For the first time, Sports Handle, which aggregates political betting odds, said Trump has a 57.2% chance of winning the November election. By comparison, Biden’s odds of reelection have fallen to 40.9%, down from 47.1% at the end of April.
What would a Trump Presidency mean for Ukraine?
Maybe not quite what, until recently, many might have expected.
‘Between 2017 and 2021, he made no concessions on Ukrainian territory: He didn’t recognize Russia’s annexation of Crimea or its military presence in Eastern Ukraine. Trump also broke with Obama administration policy by sending lethal military assistance to Ukraine, including Javelin antitank missiles, which were invaluable to Ukraine in the early stages of Russia’s 2022 invasion. Two new countries, Montenegro and North Macedonia, were admitted to NATO with the Trump administration’s approval. In Syria, the U.S. took military action against Russia in 2018, killing several hundred Russian mercenaries.’
‘In 2017, the GOP-led Congress levied sanctions against Russia that the White House didn’t want, and today, a strong vein of pro-Ukraine sentiment persists among Republican lawmakers and within the Republican electorate.
Highly sensitive to this dynamic, Trump has accommodated it and is aware of how much the pullout from Afghanistan damaged Biden’s popularity. Before Speaker of the House Mike Johnson went ahead with a funding package for Ukraine in April, in defiance of much of the Republican caucus, he made a pilgrimage to Mar-a-Lago, where he presumably got a green light from the former president.’
‘For Trump, an additional hurdle to abandoning Ukraine would be the war itself. As president, Trump never had to deal directly with war. Between 2017 and 2021, Russia wasn’t on the march. By early 2025, Ukraine—and with it, the U.S.—could be on the cusp of losing Europe’s first major war since 1945.’
‘If it unfolded with Trump in the White House, it would force him to contend with his cardinal fear in politics and in life: being seen as a loser.’

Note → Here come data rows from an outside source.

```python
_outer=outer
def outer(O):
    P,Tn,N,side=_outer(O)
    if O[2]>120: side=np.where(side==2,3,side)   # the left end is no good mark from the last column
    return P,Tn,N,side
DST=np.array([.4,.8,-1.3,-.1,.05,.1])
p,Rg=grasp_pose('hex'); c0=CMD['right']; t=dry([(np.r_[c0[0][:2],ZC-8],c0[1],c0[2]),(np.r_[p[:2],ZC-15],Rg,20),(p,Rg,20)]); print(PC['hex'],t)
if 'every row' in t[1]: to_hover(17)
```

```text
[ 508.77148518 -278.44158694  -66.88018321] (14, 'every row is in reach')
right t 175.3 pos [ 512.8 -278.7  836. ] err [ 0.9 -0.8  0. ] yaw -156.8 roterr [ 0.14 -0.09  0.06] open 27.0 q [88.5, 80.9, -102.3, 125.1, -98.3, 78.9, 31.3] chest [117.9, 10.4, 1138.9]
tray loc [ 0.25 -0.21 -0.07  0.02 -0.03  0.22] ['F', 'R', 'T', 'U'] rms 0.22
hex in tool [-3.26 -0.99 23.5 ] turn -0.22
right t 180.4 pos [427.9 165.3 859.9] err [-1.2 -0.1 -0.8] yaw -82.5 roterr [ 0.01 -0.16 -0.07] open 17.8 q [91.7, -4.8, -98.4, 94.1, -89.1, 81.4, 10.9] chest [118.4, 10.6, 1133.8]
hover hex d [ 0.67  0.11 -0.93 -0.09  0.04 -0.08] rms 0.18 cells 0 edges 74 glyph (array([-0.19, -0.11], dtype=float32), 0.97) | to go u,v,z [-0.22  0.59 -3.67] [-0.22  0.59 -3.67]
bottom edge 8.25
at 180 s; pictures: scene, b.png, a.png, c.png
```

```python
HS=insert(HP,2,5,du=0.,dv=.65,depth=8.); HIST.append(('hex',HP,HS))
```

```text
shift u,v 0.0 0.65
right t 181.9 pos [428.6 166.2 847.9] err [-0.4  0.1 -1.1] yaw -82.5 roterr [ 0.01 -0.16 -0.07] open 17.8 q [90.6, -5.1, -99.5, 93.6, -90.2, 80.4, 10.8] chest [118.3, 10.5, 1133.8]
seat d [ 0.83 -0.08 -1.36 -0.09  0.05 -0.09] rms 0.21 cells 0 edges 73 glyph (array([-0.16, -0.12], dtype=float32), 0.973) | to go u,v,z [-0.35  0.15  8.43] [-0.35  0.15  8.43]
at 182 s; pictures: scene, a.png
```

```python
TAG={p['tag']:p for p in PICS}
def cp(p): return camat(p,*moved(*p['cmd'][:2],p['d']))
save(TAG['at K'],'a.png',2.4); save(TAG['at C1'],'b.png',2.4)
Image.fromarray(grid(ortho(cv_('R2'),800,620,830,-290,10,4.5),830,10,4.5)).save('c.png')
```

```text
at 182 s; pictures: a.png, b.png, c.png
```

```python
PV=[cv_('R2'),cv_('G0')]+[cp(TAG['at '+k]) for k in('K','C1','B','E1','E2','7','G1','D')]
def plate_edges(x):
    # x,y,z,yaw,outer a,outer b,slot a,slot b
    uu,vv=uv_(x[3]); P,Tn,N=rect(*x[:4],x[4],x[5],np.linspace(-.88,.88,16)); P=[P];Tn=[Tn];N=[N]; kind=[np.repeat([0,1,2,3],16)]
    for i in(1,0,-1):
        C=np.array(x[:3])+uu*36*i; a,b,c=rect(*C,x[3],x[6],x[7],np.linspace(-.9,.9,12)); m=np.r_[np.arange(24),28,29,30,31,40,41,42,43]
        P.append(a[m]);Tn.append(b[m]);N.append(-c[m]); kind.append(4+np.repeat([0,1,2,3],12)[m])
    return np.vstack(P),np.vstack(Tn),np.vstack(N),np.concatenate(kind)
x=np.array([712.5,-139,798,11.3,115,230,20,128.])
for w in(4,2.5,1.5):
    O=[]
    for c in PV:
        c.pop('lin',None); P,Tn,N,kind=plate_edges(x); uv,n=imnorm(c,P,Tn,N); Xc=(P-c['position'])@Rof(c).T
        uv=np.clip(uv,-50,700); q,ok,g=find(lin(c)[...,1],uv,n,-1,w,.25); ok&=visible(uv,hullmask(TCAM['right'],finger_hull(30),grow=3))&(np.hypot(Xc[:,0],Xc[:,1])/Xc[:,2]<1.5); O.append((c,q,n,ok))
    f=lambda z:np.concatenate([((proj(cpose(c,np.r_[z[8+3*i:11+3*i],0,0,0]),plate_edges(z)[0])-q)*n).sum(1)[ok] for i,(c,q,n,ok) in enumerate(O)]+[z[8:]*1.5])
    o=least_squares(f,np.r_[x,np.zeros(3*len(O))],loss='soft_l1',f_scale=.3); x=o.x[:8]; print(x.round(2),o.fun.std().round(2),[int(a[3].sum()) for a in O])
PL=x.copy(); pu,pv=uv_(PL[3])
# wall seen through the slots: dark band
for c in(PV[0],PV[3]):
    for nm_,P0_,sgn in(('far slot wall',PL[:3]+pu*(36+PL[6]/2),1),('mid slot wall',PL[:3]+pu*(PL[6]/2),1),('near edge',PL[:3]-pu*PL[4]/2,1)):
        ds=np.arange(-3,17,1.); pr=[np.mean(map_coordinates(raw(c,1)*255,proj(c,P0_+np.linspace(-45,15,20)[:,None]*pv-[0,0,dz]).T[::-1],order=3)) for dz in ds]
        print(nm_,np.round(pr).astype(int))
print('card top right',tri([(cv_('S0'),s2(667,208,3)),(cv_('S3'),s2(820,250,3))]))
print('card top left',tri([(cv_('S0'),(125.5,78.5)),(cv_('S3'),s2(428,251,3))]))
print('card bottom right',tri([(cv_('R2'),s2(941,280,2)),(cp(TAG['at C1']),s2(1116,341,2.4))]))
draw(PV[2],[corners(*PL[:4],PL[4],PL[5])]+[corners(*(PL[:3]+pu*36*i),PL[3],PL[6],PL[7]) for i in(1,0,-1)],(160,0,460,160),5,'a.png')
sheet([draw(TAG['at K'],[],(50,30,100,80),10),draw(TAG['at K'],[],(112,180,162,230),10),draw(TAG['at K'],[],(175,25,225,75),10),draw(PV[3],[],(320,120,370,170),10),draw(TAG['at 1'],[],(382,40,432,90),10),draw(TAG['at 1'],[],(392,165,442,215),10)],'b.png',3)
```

You know and I know that isn’t going to happen……
‘Responding to the battlefield, Trump might change the U.S. calculus and furnish Ukraine with weapons systems that the Biden administration was reluctant to allow. He might let Kyiv use U.S.-supplied weapons on Russian territory.’
‘Like Putin, Trump might refuse to declare tactical nuclear weapons off limits in Ukraine.’
‘He could approach the question of nuclear war not according to the cautious old orthodoxies but according to his own unknowable rules.’
‘Alternately, Trump might escalate without wishing to escalate. His anarchic style of communication creates risks, and he doesn’t work through layers of professional staff’
‘Unable to end the war in 24 hours, Trump might up the ante, and Putin might respond in kind.’
On the war in Ukraine, voters have a choice in 2024 that is not simply binary……two different ways of supporting Ukraine: one that is predictable and operates according to careful assumptions and one that is ad hoc and thus dangerously prone to escalation.’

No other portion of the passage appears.